Über dieses für Frankreich, Belgien und Dänemark so zentrale Thema wurde nun zwei Tage lang verhandelt - ohne Erfolg. Für die französische Ministerin ist klar: "Wir müssen uns daher vorsorglich auf ein Scheitern der Gespräche vorbereiten." Neben Fischerei ist nach wie vor das sogenannte Level Playing Field umstritten, also die Frage, inwieweit Großbritannien künftig EU-Wettbewerbsregeln berücksichtigt und etwa Standards im Umweltschutz einhält.

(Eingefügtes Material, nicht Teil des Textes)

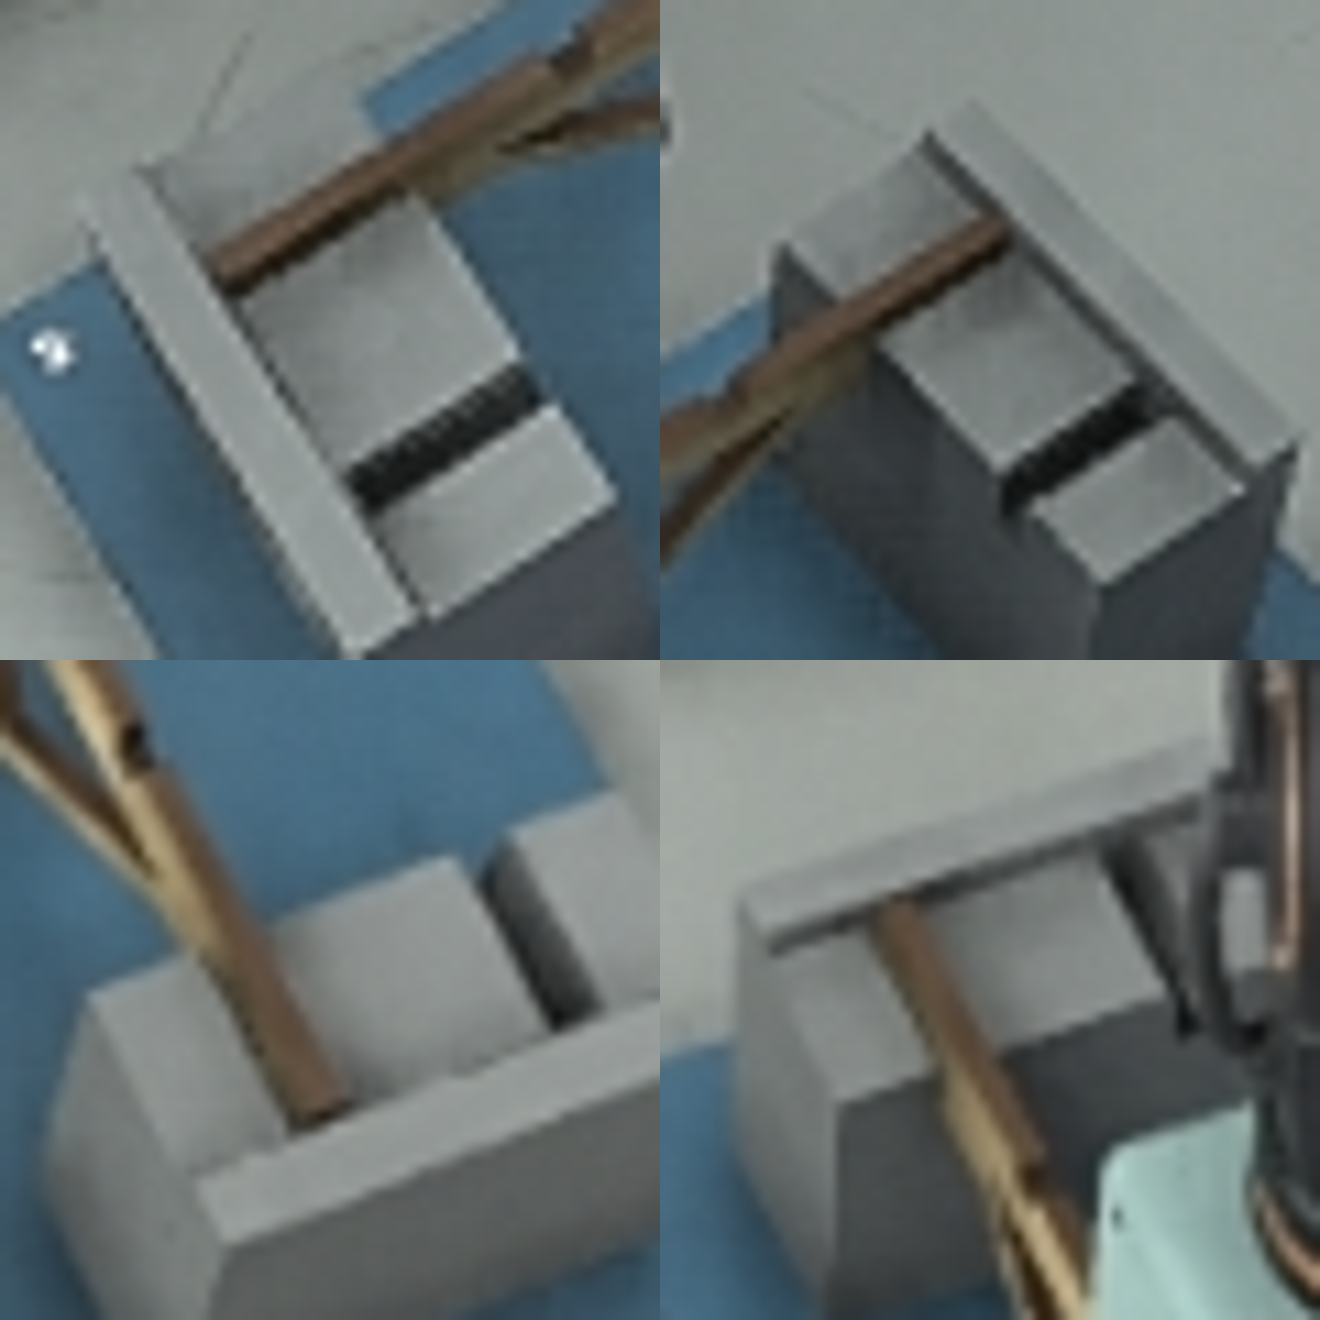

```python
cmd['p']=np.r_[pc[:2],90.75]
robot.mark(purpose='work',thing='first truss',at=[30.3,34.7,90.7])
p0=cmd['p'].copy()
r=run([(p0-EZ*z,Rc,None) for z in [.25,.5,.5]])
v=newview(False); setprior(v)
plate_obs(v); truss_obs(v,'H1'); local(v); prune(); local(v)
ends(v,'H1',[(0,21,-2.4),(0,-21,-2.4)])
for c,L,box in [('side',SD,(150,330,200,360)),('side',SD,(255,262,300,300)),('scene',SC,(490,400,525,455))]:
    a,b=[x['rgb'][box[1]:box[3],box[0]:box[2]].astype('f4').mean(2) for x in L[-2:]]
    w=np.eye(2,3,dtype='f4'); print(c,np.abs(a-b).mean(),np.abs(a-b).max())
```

Die zentrale Rolle, einen chaotischen No-Deal-Austritt zum Jahreswechsel abzuwenden, kommt damit auf Deutschland zu, das im Juli die EU-Ratspräsidentschaft übernimmt. Er gehe davon aus, dass der Brexit im September und Oktober "den Großteil der politischen Aufmerksamkeit absorbieren" werde, sagte der deutsche EU-Botschafter Michael Clauß am Donnerstag bei einer Online-Veranstaltung des European Policy Centre. Wie Barnier betont Clauß, dass die Zeit dränge: Damit ein Deal vom EU-Parlament ratifiziert werden könne, sollte er im Oktober fertig sein.